Soñé con que me desvelaba por la madrugaba y decidía darme un baño. Había velas rojizas a mi alrededor que no había puesto yo y una música tranquila y calmada. No había más luz en la casa. Mientras me dejaba llevar por la humedad de mi cuerpo, noté un sutil movimiento bajo el agua. Encogí las piernas con rapidez. En cuanto me tocaron unos dedos desconocidos, me puse en pie y salí de la bañera de un salto, mirando al espejo y viendo una criatura sombría en el reflejo empañado por el vapor.

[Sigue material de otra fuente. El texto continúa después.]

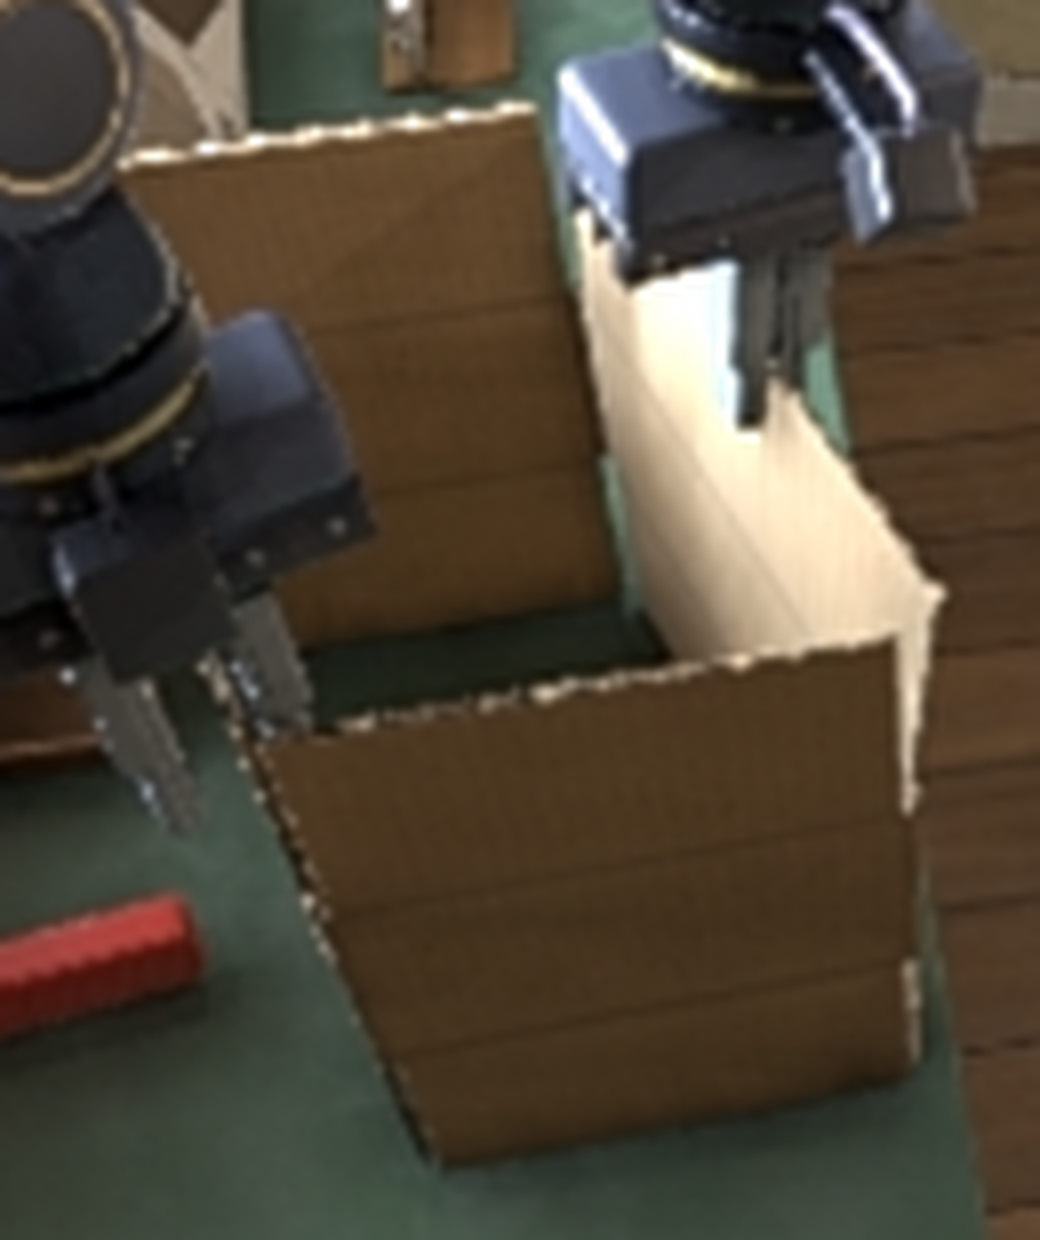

Me dirigí al dormitorio para despertar a Noel, pero no estaba en la cama. Giré la cabeza al oír chasquidos. En una esquina de la habitación, mi marido colgaba ahorcado de una cuerda. La presión sobre su cuello me contagió y percibí esa misma sensación ahogada. Tiraba y tiraba y dejaba una marca morada en la piel. Me deshice de aquello en cuanto abrí los ojos con mi esposo agitando mis hombros. Era, de nuevo, otra pesadilla.

Esta vez la respiración agitada se tranquilizó antes. Nos situamos uno frente al otro. Él me preguntó, pero yo lo callé con un beso. Lo agarré con suavidad de las mejillas, acariciando su pelo con los dedos y derramando una lágrima entremezclada con el amargo sabor de una sonrisa llena de paz.

—No digas nada, cielo —supliqué, chocando ambas frentes y cerrando los ojos—. Solo... —hice una breve pausa para respirar hondo— no te separes de mí.

Noel me obedeció y conservó ese silencio tan sutil y cálido que me encantaba. Me volví a tumbar, guiando sus brazos para abrazarme por la espalda en posición de cuchara.

—No me dejes, por favor.

Él me dio un beso en el cuello y yo empecé a llorar. Estuvimos así hasta que me derrotó el sueño y pude descansar sin demonios que me atormentaran el resto de la noche, rezando para no volver a ceder ante las sombras bajo el agua, ante las oscuras manos de las criaturas en el océano que ansiaban estrangularme. En sueños, todavía susurraba sus nombres. "Papá", decía. "Te quiero, Noel", decía. Y las noches se hacían más amenas.